The Government will offer informal, non-binding advice on whether particular targets fall into one of these sectors.

Transactions involving targets which are only partially involved in one of these three sectors are still subject to the revised thresholds, but the Government will only be able to intervene where a merger involves a change in material influence or control over that particular activity.

What's staying the same?

BEIS estimates that the new thresholds will give the CMA the jurisdiction to review up to 29 extra mergers per year. However, notifying the CMA of a merger will remain (at least in theory) voluntary and the CMA does not anticipate opening any "own-initiative" investigations on the basis of the new thresholds. The CMA considers that any horizontal mergers raising competition concerns already trigger the existing thresholds, while most non-horizontal mergers do not raise competition concerns.7

In effect, the Government only expects to intervene in up to six additional mergers each year. The procedure it uses to intervene will not change. The Secretary of State will issue a Public Intervention Notice (PIN), requiring the CMA to carry out a Phase 1 report on jurisdictional and competition issues. The Secretary of State will then clear (conditionally or unconditionally) or, following an in-depth Phase 2 investigation, block the merger on one of the three grounds. But given the nature of the three sectors to which the new thresholds apply, BEIS only expects to issue a PIN in relation to mergers caught by the smaller thresholds on the ground of national security.

National security issues in mergers have historically been resolved by undertakings at the end of Phase 1. Alternatively, BEIS may proactively seek undertakings to protect national security before a relevant merger situation arises. For example, following Melrose's bid for GKN, BEIS and Melrose have engaged in discussions resulting in Melrose offering binding commitments (if its bid is successful) to, inter alia, maintain its UK listing and headquarters and maintain or increase GKN's current level of research and development investment.8 If BEIS accepts binding commitments at the bidding stage, this should satisfy any national security concerns, so the Government would be unlikely to issue a PIN. Any merger control assessment would then be based purely on competition issues.

When will the changes come into effect?

The CMA and BEIS consultations close on 12 April. BEIS is expected to finalise the draft legislation shortly after the outcomes of the consultations are issued. The new thresholds will only apply to mergers which take place after the amendments come into force.

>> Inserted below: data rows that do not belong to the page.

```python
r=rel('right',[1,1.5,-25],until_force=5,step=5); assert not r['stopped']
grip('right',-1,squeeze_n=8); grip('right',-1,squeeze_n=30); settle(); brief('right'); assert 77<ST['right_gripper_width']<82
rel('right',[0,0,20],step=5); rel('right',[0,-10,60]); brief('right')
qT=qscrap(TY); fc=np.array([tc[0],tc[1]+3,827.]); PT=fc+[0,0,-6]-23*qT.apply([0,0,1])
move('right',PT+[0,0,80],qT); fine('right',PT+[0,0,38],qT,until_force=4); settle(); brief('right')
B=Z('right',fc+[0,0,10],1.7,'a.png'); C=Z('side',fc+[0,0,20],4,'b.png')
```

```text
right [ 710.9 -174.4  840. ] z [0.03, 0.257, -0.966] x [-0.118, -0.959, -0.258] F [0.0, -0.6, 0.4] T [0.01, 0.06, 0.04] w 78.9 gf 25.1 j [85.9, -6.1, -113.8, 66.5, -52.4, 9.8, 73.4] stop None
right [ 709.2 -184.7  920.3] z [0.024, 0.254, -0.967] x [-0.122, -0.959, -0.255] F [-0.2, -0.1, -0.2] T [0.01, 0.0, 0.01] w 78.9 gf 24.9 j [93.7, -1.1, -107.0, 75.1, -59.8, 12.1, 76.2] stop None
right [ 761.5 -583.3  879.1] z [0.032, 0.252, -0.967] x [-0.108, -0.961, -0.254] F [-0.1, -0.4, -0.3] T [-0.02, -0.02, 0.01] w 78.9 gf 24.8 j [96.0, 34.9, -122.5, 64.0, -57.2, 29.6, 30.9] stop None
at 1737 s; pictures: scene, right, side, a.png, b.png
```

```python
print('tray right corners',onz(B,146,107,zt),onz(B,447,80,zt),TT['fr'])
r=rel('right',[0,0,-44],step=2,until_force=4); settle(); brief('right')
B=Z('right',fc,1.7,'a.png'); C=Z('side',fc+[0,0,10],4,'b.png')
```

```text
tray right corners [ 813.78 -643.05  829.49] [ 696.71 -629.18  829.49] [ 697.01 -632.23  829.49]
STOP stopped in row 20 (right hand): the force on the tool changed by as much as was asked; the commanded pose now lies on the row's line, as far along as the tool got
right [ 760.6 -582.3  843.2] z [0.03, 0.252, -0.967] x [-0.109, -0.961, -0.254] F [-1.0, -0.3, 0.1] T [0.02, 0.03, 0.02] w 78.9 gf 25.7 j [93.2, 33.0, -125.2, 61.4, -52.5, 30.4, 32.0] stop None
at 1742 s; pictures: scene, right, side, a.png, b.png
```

In the longer term, these amendments are likely to be just the first of many in the UK and further afield:

  • BEIS has also consulted on reforms to revise the way in which the Government scrutinises the national security implications of foreign investment. The consultation closed in January and the Government will set out related proposals in a White Paper in due course;
  • The Government will continue to assess risks in other sectors, including emerging technologies, and will bring forward further legislation if necessary; and
  • In September 2017, the European Commission suggested establishing a framework to ensure that Member States can co-ordinate reviews of foreign takeovers endangering security or public order. The French government has now announced that it plans to update its national security screening rules for foreign investments alongside this framework.